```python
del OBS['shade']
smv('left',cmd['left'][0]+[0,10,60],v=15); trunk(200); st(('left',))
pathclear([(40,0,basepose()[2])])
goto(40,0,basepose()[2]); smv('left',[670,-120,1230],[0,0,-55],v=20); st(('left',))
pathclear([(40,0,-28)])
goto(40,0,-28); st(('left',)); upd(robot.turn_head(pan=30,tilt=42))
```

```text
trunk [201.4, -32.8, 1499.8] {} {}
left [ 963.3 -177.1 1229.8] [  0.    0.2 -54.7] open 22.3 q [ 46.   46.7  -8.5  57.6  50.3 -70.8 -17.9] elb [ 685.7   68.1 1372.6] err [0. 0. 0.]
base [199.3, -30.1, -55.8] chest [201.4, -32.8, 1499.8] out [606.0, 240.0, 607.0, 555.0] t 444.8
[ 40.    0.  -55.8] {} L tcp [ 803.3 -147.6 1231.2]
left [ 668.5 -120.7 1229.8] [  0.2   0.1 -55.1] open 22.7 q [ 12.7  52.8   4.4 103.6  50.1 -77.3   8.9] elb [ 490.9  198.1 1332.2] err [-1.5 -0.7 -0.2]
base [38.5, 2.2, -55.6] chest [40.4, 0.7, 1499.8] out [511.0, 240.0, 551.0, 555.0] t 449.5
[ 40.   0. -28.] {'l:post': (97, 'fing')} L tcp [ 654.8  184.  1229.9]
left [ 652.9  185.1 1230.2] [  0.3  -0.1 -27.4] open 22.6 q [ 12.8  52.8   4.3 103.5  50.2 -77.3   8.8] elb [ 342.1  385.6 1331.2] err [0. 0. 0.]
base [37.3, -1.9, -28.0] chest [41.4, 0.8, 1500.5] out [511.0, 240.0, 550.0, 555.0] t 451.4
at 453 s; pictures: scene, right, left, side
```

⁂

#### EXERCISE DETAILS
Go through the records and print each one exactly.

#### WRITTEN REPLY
```python
del OBS['shade']
smv('left',cmd['left'][0]+[0,10,60],v=15); trunk(200); st(('left',))
pathclear([(40,0,basepose()[2])])
goto(40,0,basepose()[2]); smv('left',[670,-120,1230],[0,0,-55],v=20); st(('left',))
pathclear([(40,0,-28)])
goto(40,0,-28); st(('left',)); upd(robot.turn_head(pan=30,tilt=42))
```

```text
trunk [201.4, -32.8, 1499.8] {} {}
left [ 963.3 -177.1 1229.8] [  0.    0.2 -54.7] open 22.3 q [ 46.   46.7  -8.5  57.6  50.3 -70.8 -17.9] elb [ 685.7   68.1 1372.6] err [0. 0. 0.]
base [199.3, -30.1, -55.8] chest [201.4, -32.8, 1499.8] out [606.0, 240.0, 607.0, 555.0] t 444.8
[ 40.    0.  -55.8] {} L tcp [ 803.3 -147.6 1231.2]
left [ 668.5 -120.7 1229.8] [  0.2   0.1 -55.1] open 22.7 q [ 12.7  52.8   4.4 103.6  50.1 -77.3   8.9] elb [ 490.9  198.1 1332.2] err [-1.5 -0.7 -0.2]
base [38.5, 2.2, -55.6] chest [40.4, 0.7, 1499.8] out [511.0, 240.0, 551.0, 555.0] t 449.5
[ 40.   0. -28.] {'l:post': (97, 'fing')} L tcp [ 654.8  184.  1229.9]
left [ 652.9  185.1 1230.2] [  0.3  -0.1 -27.4] open 22.6 q [ 12.8  52.8   4.3 103.5  50.2 -77.3   8.8] elb [ 342.1  385.6 1331.2] err [0. 0. 0.]
base [37.3, -1.9, -28.0] chest [41.4, 0.8, 1500.5] out [511.0, 240.0, 550.0, 555.0] t 451.4
at 453 s; pictures: scene, right, left, side
```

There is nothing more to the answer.